6. Through-limb wiring. All CAN and power cables route through the hollow rectangular-section aluminum leg links, exiting through O-ring-sealed bores. No external cable runs are present in the final build.

10.7.4 Gasket Material and Temperature Performance

Silicone gaskets and O-rings are rated to approximately −50°C or below (compound-dependent); nitrile O-rings to −40°C [30]. Both materials retain their sealing cross-section at −20°C, the Build 3 cold-weather design limit. For outdoor patrol applications in climates colder than −40°C, fluorosilicone or EPDM O-ring compounds would be substituted for nitrile. The Gore ePTFE membrane retains its porosity at any temperature the robot is designed to operate.

10.8 Traction

10.8.1 Foot Material Selection

The foot-pad carrier at the distal end of each tibia accepts a 50 mm-diameter, 8 mm-thick urethane pad at 50 Shore A hardness. Urethane provides:

  • Wet-surface traction comparable to rubber, with a coefficient of friction of approximately 0.5–2.5 depending on hardness grade and surface type. [22]
  • Chemical resistance to frost-melt road salt, lawn treatment chemicals, and petroleum products — all of which are encountered on outdoor patrol surfaces.
  • Replaceable cartridge design: the pad and its stainless foot-tip sphere (12 mm diameter, providing a defined IK contact point) are removable with two M4 hex bolts.

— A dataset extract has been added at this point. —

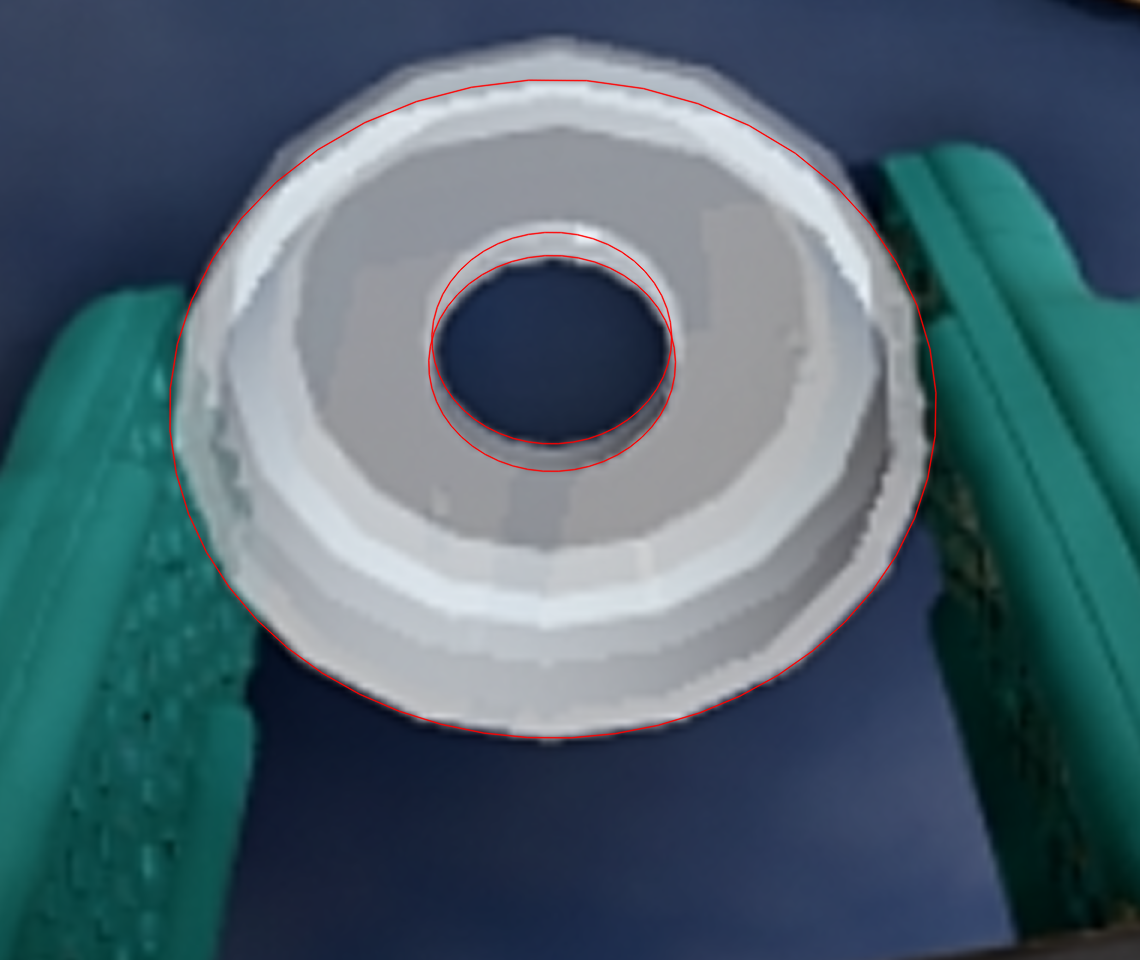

Below the urethane pad, the stainless foot-tip sphere provides a kinematically defined ground-contact point for the inverse-kinematics model. Without a defined contact geometry, the IK foot-position estimate varies as the pad deforms under load, introducing gait errors that the controller cannot compensate.

10.8.2 Snow and Ice Operation

The urethane compound at 50 Shore A remains compliant at −20°C (polyether-based polyurethane elastomers maintain functional flexibility to approximately −40°C or below, with standard grades exhibiting increased hardness of approximately 10–15 Shore points per 28°C temperature drop [27]). Hard rubber compounds, by contrast, stiffen significantly below −10°C due to cold crystallization, losing grip [28]. The urethane pad’s compliance at low temperature is the primary selection criterion for cold-weather traction.

Figure 3 — Reference illustration: a commercial quadruped robot leg demonstrating the low-profile foot design and outdoor terrain contact typical of the build target (reference only, copyright source). Build …
Figure 3 — Reference illustration: a commercial quadruped robot leg demonstrating the low-profile foot design and outdoor terrain contact typical of the build target (reference only, copyright source). Build 3's foot uses a 50 mm urethane pad (50 Shore A) over a 12 mm stainless sphere contact point — a geometry optimized for kinematic precision while maintaining wet-surface traction and cold-weather compliance. — Reference only (copyright source). Source: https://whyps.com/boston-dynamics-announces-new-wildcat-quadruped-robot.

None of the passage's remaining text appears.